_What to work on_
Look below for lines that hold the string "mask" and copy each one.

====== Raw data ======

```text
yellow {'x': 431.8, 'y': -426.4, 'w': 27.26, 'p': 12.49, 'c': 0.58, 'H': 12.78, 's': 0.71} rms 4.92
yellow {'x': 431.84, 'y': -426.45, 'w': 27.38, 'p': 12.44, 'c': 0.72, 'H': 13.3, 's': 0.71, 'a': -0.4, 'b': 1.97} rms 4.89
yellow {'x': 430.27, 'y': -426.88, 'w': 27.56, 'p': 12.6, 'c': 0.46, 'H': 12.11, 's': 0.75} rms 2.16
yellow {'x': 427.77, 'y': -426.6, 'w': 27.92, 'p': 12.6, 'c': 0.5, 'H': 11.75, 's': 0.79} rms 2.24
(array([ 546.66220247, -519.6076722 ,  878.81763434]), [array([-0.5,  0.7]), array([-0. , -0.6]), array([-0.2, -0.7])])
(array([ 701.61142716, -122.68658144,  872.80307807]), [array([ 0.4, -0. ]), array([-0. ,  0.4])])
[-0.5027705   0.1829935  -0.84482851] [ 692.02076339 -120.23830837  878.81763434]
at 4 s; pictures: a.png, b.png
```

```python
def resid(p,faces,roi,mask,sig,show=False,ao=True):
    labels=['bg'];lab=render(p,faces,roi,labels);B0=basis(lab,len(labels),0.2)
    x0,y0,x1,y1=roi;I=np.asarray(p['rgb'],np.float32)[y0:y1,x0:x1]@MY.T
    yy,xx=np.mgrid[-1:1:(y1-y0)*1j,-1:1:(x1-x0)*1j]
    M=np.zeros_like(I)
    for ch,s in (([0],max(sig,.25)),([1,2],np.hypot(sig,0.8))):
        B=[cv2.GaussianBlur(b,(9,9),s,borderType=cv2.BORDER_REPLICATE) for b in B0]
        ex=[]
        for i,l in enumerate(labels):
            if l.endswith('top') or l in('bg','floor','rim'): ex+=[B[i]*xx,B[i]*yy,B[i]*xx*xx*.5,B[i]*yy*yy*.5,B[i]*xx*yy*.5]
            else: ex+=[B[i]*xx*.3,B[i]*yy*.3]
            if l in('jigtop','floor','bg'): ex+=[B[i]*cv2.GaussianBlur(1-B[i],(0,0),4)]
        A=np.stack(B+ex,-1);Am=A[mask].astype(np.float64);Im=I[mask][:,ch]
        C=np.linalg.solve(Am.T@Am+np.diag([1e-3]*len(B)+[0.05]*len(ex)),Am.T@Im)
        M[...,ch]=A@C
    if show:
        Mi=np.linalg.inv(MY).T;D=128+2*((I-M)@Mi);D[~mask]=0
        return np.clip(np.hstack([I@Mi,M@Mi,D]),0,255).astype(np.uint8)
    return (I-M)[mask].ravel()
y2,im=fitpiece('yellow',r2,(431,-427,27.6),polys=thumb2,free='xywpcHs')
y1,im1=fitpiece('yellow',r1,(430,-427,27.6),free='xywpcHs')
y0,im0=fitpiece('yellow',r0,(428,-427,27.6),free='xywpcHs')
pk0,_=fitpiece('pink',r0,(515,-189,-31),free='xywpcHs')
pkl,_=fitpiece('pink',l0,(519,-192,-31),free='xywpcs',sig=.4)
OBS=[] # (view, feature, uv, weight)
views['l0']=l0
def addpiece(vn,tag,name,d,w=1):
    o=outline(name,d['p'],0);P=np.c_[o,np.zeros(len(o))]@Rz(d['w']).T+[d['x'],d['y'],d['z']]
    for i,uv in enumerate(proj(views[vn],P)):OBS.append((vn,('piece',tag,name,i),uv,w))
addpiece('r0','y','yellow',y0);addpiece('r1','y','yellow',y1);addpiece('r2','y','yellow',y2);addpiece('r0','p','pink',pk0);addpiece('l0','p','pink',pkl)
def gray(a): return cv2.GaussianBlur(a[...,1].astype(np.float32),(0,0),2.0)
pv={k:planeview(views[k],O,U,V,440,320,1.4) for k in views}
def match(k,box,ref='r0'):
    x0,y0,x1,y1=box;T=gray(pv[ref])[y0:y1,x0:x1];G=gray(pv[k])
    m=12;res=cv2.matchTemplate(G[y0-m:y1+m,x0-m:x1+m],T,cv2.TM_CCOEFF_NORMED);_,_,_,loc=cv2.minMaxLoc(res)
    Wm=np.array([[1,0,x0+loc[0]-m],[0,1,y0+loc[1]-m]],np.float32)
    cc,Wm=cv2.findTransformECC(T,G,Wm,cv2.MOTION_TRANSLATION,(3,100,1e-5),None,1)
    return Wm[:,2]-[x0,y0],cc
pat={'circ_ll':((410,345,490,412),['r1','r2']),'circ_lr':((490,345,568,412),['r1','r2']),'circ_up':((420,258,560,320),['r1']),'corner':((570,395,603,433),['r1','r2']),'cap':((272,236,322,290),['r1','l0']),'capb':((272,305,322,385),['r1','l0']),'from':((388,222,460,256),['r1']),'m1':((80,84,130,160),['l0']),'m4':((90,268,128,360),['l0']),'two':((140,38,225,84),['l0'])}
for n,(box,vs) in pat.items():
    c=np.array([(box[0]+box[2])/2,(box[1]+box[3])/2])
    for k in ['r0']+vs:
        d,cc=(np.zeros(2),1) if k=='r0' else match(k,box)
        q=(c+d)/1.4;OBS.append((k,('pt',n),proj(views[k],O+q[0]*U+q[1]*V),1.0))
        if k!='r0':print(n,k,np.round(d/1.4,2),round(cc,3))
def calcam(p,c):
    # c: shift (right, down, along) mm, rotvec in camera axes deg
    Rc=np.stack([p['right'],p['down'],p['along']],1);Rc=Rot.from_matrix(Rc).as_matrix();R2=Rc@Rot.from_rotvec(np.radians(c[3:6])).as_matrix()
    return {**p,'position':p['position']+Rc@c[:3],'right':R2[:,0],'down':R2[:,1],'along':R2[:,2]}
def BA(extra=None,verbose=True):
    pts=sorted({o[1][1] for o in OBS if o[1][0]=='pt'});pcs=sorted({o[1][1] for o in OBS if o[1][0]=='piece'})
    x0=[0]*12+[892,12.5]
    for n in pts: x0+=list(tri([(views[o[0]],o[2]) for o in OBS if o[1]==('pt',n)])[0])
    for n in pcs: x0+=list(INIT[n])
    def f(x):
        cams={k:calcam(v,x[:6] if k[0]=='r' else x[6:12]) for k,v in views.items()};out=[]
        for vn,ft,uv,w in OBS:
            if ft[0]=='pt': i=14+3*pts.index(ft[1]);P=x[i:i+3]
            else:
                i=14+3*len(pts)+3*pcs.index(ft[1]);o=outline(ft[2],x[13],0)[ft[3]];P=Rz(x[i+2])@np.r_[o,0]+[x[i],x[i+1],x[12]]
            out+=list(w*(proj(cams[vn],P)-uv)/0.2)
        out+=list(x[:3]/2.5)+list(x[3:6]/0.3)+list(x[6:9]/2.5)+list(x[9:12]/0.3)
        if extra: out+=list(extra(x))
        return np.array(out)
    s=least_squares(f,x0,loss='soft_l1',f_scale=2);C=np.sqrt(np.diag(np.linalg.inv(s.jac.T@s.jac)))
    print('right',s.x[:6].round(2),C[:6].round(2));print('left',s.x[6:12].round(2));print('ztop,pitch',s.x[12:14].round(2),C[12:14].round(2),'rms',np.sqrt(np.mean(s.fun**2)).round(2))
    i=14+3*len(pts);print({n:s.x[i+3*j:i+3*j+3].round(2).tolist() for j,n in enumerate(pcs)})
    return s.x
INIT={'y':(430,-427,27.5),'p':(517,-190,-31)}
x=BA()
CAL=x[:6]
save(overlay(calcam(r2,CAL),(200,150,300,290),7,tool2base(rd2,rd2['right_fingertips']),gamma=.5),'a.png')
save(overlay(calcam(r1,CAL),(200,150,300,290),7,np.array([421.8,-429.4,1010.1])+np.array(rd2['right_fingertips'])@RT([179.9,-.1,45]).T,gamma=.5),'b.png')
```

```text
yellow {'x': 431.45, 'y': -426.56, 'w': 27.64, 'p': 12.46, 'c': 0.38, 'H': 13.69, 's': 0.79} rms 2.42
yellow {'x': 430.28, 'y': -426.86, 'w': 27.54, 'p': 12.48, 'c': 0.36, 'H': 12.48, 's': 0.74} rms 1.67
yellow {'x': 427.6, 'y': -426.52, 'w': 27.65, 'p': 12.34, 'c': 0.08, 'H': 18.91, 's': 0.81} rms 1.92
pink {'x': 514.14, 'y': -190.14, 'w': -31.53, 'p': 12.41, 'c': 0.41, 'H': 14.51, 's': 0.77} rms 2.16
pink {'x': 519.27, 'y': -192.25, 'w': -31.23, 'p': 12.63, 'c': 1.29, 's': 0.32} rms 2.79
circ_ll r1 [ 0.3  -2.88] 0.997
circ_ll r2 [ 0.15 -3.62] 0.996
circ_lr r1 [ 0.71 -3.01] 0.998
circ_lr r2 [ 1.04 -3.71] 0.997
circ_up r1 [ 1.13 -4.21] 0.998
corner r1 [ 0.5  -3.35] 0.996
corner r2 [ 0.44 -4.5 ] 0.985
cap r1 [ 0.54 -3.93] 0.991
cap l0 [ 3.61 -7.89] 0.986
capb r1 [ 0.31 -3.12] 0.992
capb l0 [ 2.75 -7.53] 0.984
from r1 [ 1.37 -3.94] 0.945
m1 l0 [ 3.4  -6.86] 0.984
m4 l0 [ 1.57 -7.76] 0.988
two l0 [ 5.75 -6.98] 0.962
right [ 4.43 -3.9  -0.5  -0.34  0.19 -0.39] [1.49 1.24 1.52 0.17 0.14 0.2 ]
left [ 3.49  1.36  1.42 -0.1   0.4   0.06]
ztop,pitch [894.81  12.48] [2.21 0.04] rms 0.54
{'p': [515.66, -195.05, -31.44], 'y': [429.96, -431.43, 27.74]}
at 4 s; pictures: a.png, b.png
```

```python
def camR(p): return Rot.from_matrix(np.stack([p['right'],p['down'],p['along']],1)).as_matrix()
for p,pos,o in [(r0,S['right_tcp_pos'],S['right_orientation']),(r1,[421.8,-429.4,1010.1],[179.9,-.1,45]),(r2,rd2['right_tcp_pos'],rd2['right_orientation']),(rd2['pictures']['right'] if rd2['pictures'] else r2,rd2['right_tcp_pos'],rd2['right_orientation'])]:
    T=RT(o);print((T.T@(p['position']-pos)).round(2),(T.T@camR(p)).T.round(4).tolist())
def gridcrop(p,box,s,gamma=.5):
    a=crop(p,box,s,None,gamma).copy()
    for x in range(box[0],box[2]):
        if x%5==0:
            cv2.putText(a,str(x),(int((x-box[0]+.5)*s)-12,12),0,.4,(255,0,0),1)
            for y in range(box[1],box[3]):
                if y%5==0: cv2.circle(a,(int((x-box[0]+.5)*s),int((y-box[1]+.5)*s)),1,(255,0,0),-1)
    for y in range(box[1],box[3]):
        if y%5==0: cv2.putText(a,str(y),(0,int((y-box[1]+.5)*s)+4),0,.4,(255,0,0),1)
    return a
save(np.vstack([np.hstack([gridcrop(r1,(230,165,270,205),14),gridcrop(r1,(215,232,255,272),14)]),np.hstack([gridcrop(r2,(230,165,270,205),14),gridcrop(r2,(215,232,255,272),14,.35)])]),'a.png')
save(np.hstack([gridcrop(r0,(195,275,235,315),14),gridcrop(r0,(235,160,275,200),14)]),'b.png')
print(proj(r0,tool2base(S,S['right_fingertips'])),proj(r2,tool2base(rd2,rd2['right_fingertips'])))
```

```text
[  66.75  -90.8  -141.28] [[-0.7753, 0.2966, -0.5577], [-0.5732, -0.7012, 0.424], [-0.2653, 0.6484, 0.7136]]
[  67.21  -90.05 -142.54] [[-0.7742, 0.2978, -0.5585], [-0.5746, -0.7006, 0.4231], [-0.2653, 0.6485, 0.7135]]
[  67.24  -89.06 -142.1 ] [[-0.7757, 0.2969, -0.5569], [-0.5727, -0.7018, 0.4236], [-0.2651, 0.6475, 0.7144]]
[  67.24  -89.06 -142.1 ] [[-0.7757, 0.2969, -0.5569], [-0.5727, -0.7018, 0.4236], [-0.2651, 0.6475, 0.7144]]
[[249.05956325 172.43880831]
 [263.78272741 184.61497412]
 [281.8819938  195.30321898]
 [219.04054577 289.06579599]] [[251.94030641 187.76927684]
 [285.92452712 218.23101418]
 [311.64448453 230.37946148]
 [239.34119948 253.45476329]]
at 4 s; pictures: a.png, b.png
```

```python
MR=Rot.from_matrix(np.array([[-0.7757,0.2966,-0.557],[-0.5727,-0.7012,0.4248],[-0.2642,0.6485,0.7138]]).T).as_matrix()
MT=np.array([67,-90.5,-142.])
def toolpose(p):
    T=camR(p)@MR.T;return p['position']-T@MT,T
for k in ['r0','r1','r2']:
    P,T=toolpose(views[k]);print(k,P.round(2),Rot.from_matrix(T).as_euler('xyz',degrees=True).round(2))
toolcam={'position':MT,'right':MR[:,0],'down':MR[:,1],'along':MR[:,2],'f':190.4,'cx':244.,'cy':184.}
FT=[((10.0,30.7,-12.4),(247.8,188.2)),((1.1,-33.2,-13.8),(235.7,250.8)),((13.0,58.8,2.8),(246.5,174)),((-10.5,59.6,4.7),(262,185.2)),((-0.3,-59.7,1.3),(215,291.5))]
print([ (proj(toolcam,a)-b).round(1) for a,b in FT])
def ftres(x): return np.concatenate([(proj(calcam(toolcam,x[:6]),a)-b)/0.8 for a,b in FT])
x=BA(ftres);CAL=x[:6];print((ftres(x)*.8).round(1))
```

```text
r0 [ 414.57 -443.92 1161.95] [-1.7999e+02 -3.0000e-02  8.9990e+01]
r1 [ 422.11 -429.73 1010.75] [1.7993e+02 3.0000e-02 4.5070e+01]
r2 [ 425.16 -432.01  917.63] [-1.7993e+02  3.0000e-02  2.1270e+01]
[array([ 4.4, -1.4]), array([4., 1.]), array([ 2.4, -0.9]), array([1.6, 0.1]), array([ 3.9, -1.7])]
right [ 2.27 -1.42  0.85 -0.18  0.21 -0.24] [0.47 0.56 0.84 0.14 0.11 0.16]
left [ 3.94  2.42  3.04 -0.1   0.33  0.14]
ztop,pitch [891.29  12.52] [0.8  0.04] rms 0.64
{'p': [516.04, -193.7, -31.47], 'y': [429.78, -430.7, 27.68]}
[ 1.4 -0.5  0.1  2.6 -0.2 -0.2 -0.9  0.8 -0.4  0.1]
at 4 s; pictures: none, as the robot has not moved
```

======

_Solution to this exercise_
def resid(p,faces,roi,mask,sig,show=False,ao=True):
        A=np.stack(B+ex,-1);Am=A[mask].astype(np.float64);Im=I[mask][:,ch]
        Mi=np.linalg.inv(MY).T;D=128+2*((I-M)@Mi);D[~mask]=0
    return (I-M)[mask].ravel()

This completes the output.